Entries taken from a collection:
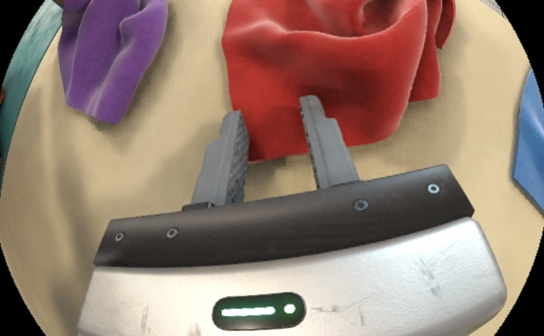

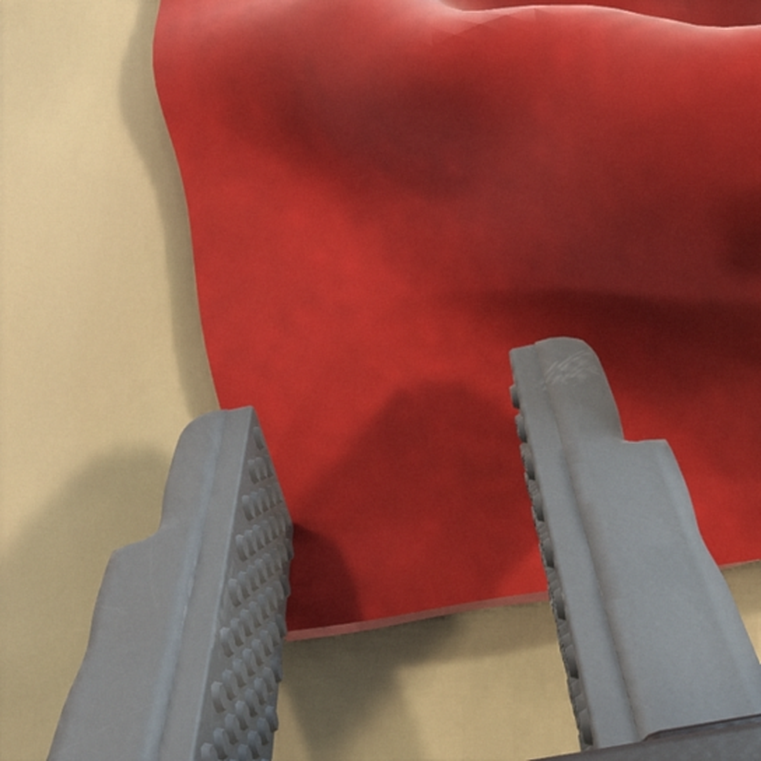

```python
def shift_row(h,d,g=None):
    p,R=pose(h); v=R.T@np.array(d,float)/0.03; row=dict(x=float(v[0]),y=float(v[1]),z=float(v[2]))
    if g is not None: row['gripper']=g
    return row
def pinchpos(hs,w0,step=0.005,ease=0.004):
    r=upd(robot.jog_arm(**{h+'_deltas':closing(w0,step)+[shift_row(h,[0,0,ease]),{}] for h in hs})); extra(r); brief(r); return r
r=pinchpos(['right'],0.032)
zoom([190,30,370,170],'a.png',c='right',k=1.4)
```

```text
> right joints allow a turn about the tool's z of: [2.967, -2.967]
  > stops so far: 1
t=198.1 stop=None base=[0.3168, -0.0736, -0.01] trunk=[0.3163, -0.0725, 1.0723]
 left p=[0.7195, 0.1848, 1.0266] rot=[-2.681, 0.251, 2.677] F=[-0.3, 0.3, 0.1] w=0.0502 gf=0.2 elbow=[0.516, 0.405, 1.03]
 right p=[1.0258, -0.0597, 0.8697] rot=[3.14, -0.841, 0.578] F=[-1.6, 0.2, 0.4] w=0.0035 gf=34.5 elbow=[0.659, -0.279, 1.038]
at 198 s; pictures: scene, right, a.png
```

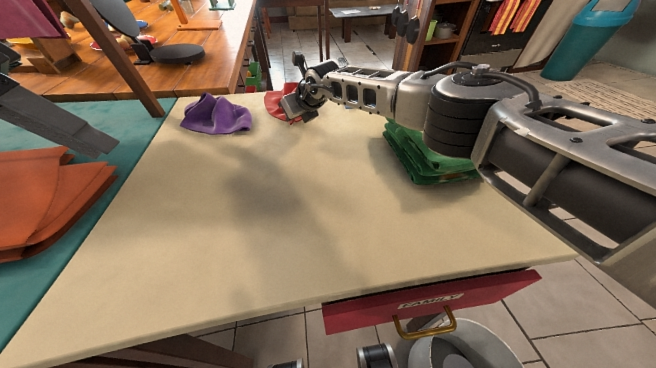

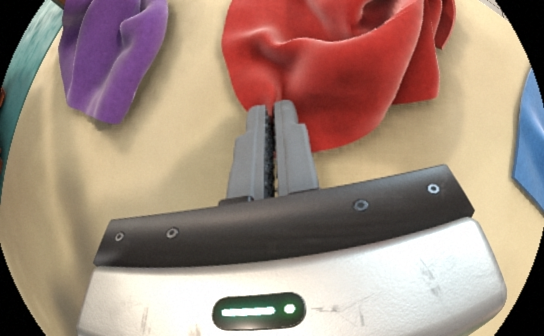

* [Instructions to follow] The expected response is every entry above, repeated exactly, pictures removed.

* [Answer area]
```python
def shift_row(h,d,g=None):
    p,R=pose(h); v=R.T@np.array(d,float)/0.03; row=dict(x=float(v[0]),y=float(v[1]),z=float(v[2]))
    if g is not None: row['gripper']=g
    return row
def pinchpos(hs,w0,step=0.005,ease=0.004):
    r=upd(robot.jog_arm(**{h+'_deltas':closing(w0,step)+[shift_row(h,[0,0,ease]),{}] for h in hs})); extra(r); brief(r); return r
r=pinchpos(['right'],0.032)
zoom([190,30,370,170],'a.png',c='right',k=1.4)
```

```text
> right joints allow a turn about the tool's z of: [2.967, -2.967]
  > stops so far: 1
t=198.1 stop=None base=[0.3168, -0.0736, -0.01] trunk=[0.3163, -0.0725, 1.0723]
 left p=[0.7195, 0.1848, 1.0266] rot=[-2.681, 0.251, 2.677] F=[-0.3, 0.3, 0.1] w=0.0502 gf=0.2 elbow=[0.516, 0.405, 1.03]
 right p=[1.0258, -0.0597, 0.8697] rot=[3.14, -0.841, 0.578] F=[-1.6, 0.2, 0.4] w=0.0035 gf=34.5 elbow=[0.659, -0.279, 1.038]
at 198 s; pictures: scene, right, a.png
```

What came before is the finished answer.